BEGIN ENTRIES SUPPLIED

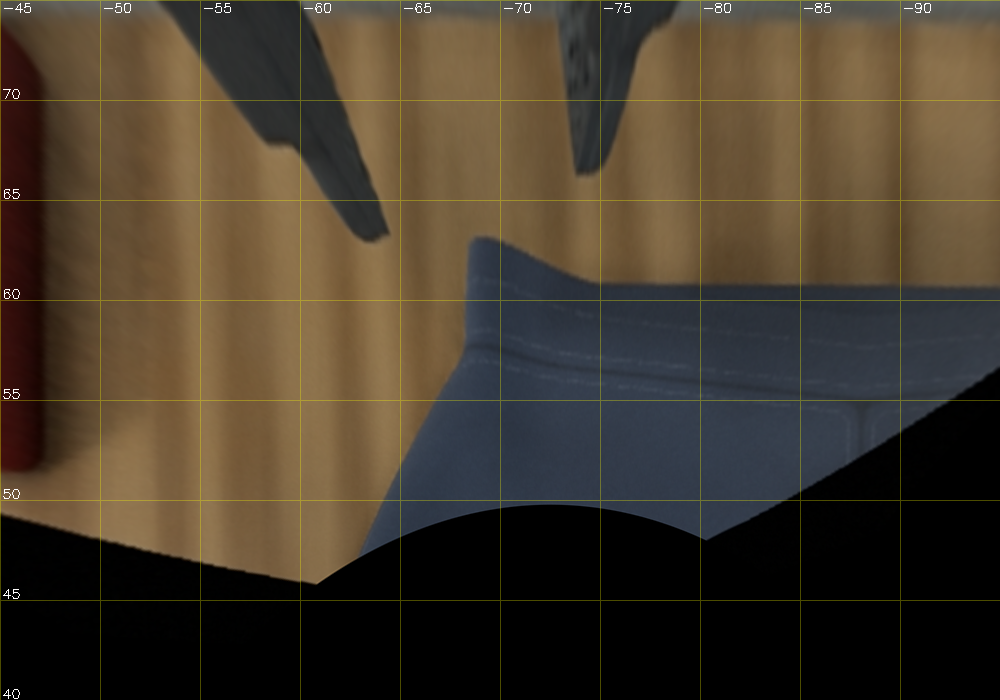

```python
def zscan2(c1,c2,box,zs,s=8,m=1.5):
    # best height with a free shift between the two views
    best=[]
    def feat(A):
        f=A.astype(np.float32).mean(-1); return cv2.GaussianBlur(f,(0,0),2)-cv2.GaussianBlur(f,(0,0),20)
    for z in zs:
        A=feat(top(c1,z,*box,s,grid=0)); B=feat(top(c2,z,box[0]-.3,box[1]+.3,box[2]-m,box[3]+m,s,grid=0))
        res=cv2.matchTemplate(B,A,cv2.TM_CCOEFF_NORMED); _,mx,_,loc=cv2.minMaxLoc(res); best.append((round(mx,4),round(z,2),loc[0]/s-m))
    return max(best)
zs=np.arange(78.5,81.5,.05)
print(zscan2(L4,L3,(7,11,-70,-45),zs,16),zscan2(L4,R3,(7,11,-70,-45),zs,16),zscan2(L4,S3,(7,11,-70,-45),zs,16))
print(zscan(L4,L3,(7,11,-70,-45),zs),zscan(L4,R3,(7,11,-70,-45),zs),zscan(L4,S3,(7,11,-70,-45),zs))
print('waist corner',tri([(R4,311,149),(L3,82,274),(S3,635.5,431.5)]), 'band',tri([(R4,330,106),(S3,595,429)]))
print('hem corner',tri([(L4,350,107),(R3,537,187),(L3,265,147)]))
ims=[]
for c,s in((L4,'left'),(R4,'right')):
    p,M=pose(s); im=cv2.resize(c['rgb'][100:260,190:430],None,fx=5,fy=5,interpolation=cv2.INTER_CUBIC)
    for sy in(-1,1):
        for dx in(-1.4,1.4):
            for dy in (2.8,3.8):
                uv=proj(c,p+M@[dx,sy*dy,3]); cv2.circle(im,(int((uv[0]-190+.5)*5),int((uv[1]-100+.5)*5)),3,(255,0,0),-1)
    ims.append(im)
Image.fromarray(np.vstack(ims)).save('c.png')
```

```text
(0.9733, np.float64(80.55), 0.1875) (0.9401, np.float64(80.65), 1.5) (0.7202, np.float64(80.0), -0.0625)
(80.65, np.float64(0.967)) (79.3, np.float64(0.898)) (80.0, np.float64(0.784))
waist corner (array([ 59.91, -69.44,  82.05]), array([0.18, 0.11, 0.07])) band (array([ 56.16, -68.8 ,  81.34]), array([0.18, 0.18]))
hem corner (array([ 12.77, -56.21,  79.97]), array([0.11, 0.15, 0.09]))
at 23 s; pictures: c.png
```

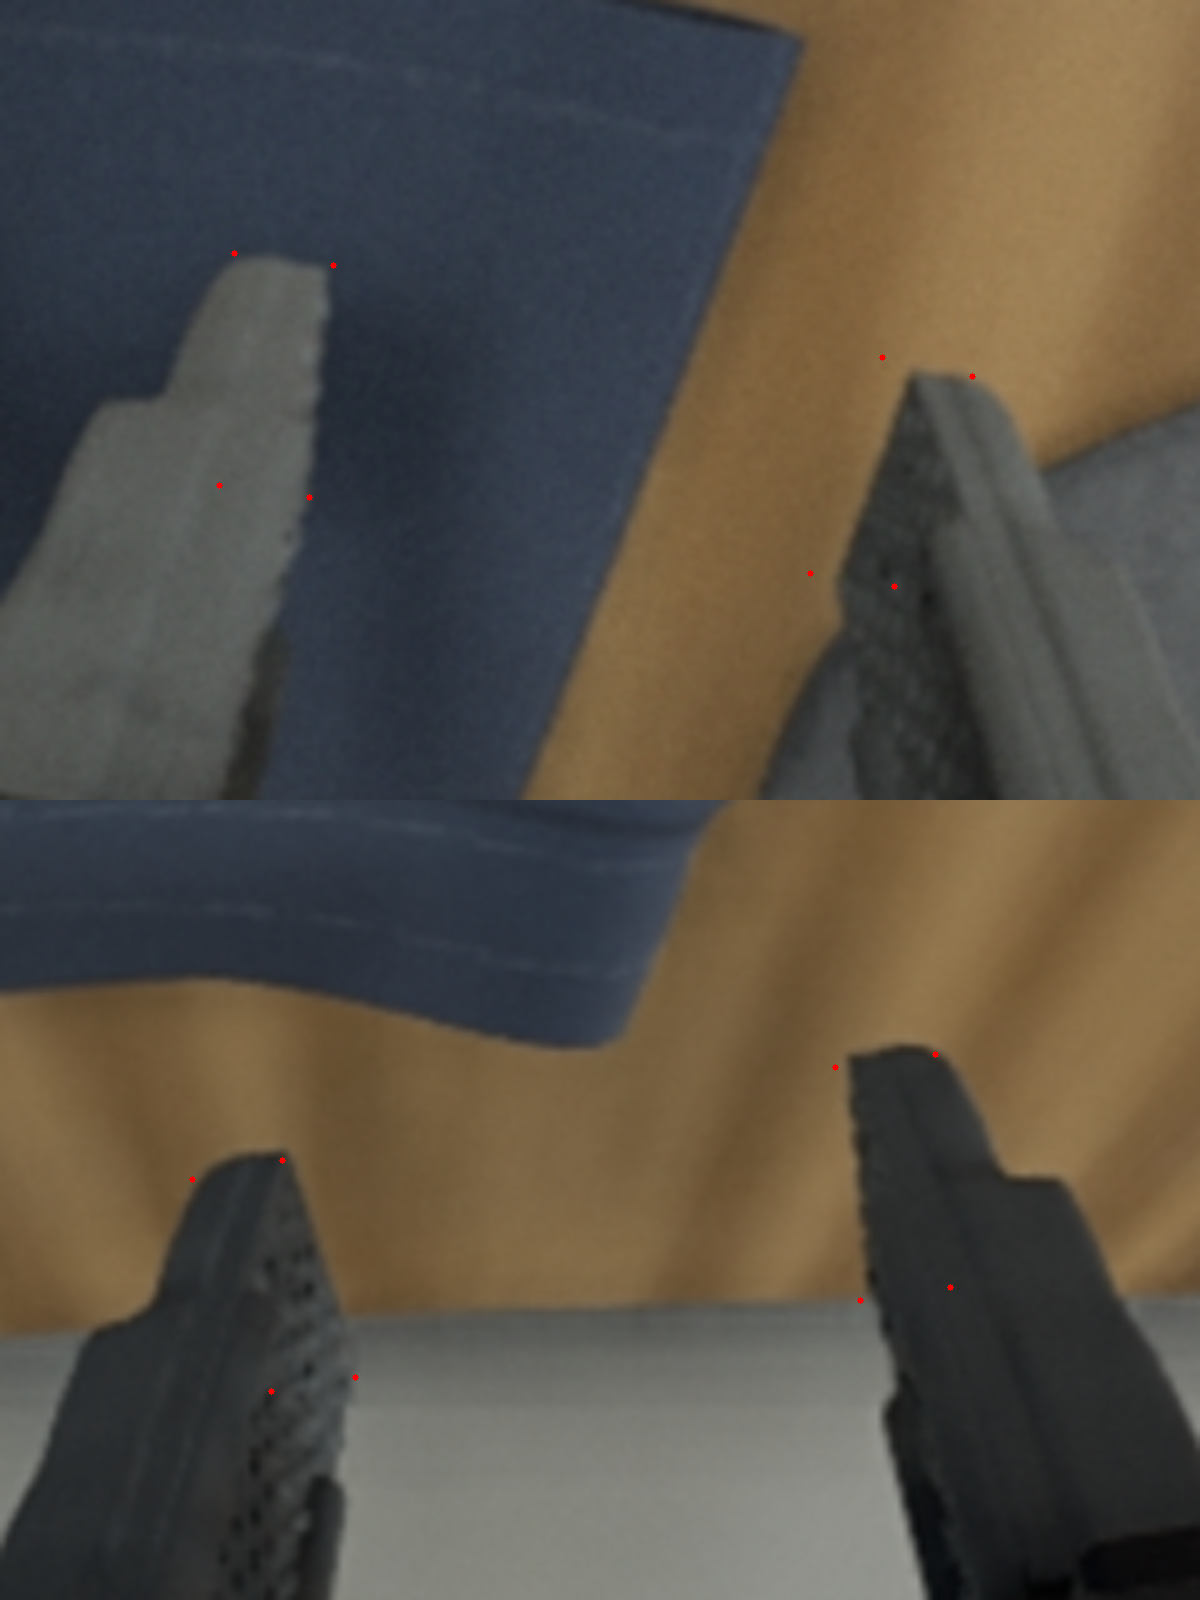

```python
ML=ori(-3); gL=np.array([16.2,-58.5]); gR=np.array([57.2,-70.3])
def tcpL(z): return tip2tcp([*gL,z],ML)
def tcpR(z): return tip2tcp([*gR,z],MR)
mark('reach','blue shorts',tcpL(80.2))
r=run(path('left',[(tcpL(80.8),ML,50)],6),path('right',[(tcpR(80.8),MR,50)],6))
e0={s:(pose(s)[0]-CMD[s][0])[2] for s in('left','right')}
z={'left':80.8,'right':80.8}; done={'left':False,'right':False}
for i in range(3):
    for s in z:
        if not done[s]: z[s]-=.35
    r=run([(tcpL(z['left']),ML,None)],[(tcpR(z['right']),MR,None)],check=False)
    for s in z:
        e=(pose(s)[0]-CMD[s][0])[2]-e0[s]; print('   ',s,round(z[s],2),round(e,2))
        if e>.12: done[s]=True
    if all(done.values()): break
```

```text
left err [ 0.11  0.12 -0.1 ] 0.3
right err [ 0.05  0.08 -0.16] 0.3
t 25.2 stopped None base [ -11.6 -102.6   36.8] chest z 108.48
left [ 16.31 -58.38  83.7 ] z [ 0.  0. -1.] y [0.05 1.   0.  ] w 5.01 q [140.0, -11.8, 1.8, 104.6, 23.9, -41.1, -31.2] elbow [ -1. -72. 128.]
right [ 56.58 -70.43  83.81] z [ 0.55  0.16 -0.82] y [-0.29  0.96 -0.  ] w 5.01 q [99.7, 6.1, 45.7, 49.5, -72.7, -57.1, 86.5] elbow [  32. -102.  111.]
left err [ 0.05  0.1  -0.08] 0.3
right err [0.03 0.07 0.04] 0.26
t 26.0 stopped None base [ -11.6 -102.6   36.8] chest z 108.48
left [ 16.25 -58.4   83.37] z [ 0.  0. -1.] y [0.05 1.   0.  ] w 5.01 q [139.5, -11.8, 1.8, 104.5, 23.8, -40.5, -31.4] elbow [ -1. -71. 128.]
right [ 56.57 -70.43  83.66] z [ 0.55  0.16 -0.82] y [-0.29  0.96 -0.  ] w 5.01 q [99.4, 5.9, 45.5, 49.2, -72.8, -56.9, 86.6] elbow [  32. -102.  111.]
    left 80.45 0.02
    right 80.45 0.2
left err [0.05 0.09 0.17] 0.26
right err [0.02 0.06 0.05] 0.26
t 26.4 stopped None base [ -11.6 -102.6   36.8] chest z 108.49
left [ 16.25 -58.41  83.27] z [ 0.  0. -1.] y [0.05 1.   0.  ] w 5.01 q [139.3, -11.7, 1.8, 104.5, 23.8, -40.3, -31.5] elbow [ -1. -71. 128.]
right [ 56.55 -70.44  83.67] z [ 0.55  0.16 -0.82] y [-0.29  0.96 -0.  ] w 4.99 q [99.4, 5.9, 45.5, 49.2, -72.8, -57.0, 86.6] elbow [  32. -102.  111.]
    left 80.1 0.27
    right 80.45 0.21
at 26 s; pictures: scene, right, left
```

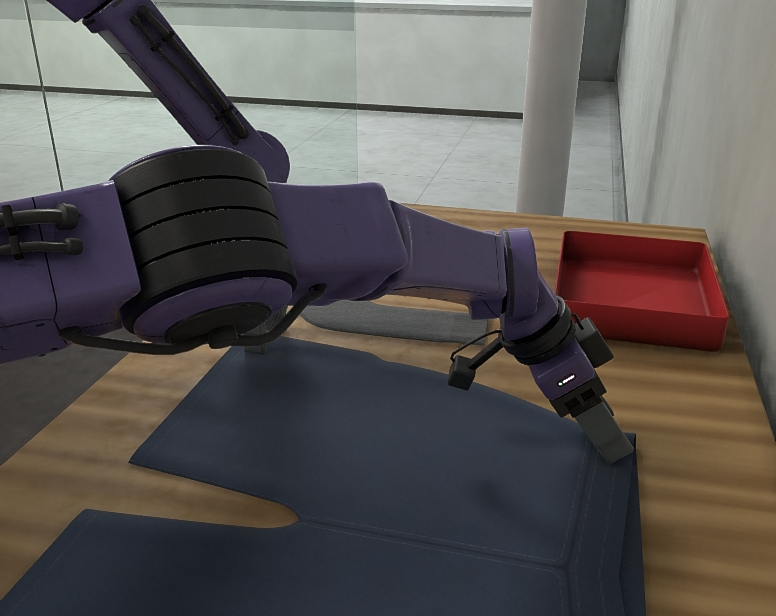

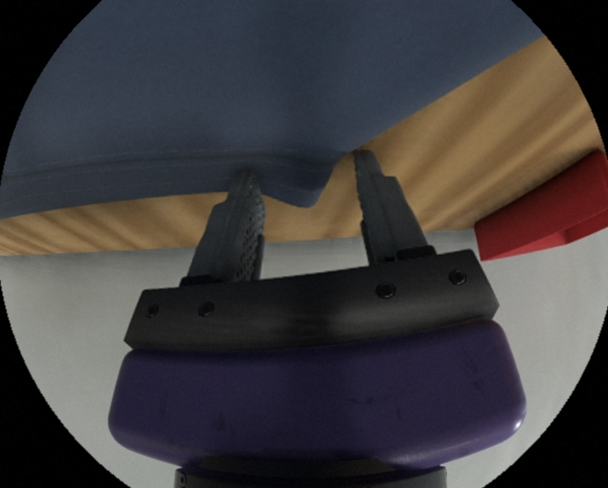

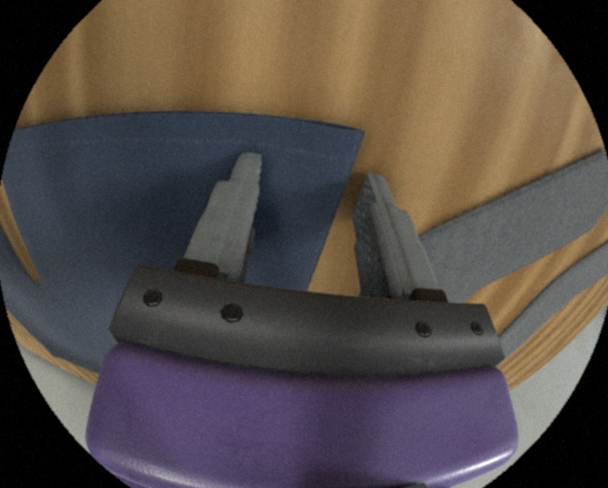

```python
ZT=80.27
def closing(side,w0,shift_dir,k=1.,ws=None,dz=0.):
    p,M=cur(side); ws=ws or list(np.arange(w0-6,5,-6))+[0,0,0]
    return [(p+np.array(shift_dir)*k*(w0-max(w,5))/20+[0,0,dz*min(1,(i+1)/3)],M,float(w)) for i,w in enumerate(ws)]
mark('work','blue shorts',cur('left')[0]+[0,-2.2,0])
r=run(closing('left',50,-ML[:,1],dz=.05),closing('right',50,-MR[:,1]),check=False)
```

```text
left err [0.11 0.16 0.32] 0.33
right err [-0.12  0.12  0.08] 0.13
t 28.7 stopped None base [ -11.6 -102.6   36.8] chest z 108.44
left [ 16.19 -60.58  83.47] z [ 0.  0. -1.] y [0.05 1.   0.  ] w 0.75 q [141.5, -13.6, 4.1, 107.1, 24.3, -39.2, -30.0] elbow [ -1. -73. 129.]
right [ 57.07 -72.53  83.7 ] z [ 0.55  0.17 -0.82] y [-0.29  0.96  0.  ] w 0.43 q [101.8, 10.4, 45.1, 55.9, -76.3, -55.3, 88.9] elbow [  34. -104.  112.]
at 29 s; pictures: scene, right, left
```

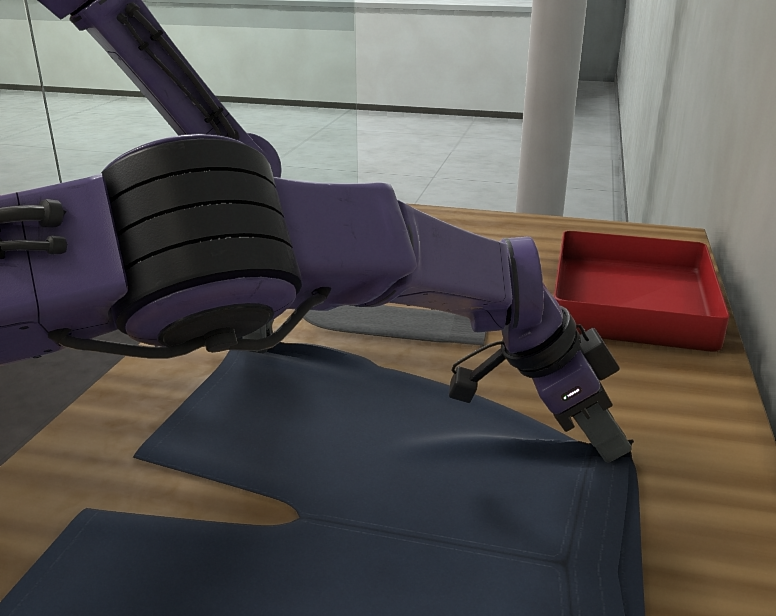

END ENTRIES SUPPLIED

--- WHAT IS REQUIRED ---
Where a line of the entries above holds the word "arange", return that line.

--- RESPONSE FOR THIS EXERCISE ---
zs=np.arange(78.5,81.5,.05)
    p,M=cur(side); ws=ws or list(np.arange(w0-6,5,-6))+[0,0,0]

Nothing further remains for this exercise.